Mismatched Expectations

What type of loyalty or relationship do you or can you have with Kleenex® -- aside from the obvious? What about canned soup, beer, cereal, or dog food? You might find it easier to answer if I asked about your relationship with your BMW, Lexus, iPod, or cell phone. There is more involvement in these products and a longer consideration process. Think about what level of involvement you have with each of the products and services you interact with daily, and then think about how you use information to help form and sustain these buying decisions.

In the email channel, we are often so far down the line that when asked how email can help build a loyalty or relationship marketing program, it's almost a useless effort. We've all been there. The sheer fact that the channel doesn't take a king's ransom to put in place may be the reason the channel gets thrown the proverbial "pork chop." But the expectations of the brand marketer and the relative effect the email channel can have aren't always aligned in the minds of the advertiser. This is not to say email doesn't have a huge impact on helping people make decisions, or that people who engage a brand through email aren't likely to be more involved in the brand. But can email sustain itself alone or as an afterthought to overall marketing?



Email can do a lot of things for many programs, but it begins with aligning reality with results when doing communication planning. Email is content and information -- and you must match the consumer's need for information with all the things you think about as a marketer, such as consideration cycle, conversion cycle, seasonality, consumer life cycle and the relative degree of involvement a consumer will actually have with the product or brand. Some might call it a curriculum program of sorts.

In its simplest form, email can be:

- The gateway to the consumer for the brand that is blinded by the distribution network.

- The representative pulse of the industry and market representation of the consumer.

- The notification and personalized curriculum guide to the product/brand experience.

- The entertainment vehicle that bridges brand awareness to brand advocacy.

While most of us have programs in place and can't stop the wheels in motion, we should take a step back and think about what we are really trying to do, how people "consume" email, and the relative exchange. That is what makes communication "creative."

Now -- getting back to Kleenex®. While I personally have no affinity for this type of product -- I'll use whatever is available and would have no desire for email from this brand -- many who are active users of this product would differ. So, I actually found something interesting: (the history of Kleenex®). I decided to "Share it with a Friend," but found it only delivered a blank image and no link back to the site.

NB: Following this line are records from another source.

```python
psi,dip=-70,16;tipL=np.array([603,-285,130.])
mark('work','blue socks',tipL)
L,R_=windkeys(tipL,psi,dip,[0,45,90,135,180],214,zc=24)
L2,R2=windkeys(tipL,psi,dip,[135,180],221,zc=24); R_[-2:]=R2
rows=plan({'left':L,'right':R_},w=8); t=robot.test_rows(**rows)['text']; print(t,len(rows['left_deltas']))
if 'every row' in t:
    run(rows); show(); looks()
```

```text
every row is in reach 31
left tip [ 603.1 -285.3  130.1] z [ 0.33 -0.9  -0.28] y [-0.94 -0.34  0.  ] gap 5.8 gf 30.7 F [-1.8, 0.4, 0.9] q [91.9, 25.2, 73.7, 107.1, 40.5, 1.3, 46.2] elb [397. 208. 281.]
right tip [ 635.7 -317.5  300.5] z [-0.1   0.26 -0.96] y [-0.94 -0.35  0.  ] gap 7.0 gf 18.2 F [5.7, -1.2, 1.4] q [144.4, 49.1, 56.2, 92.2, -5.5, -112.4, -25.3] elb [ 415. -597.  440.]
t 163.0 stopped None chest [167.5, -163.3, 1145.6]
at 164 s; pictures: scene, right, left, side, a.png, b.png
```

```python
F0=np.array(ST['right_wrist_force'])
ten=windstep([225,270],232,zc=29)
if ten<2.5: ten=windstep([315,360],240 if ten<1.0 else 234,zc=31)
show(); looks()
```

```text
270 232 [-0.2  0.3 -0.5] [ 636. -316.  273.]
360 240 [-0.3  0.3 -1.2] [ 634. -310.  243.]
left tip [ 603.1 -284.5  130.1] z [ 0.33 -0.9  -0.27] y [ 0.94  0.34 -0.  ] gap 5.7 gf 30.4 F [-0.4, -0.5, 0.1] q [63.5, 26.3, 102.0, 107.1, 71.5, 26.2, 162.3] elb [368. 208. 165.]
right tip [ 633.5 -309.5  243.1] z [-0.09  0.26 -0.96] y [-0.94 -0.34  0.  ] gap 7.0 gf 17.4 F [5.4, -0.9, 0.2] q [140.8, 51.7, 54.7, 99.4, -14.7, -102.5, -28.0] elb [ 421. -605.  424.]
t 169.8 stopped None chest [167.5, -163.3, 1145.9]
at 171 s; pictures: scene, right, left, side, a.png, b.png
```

Aside from the fact that this program didn't deliver on the consumer expectation, the question is, what value does this type of program have on the business? Although it was tied to a larger branding initiative, did it fall short digitally? Like most, it seems to be an after-the-fact consideration -- maybe for the sheer fact that the marketer is struggling with the connection it can make through email.

So, the question looms: Are brands being proactive and creative in matching their needs to keep product and company messages in front of their customers? Are they aligning it with what the consumers really will consume through email, based on their level of involvement with the product? Most still think of our email channel as a coupon delivery or sales message, or as a notification of a new site. Email has always seemed like the right thing to do, and as we strive for relevancy in this space maybe we should put more pressure on our agencies and marketers to be accountable for the contribution and proactive nature of how email influences the brand experience. I give Kleenex® some credit for trying.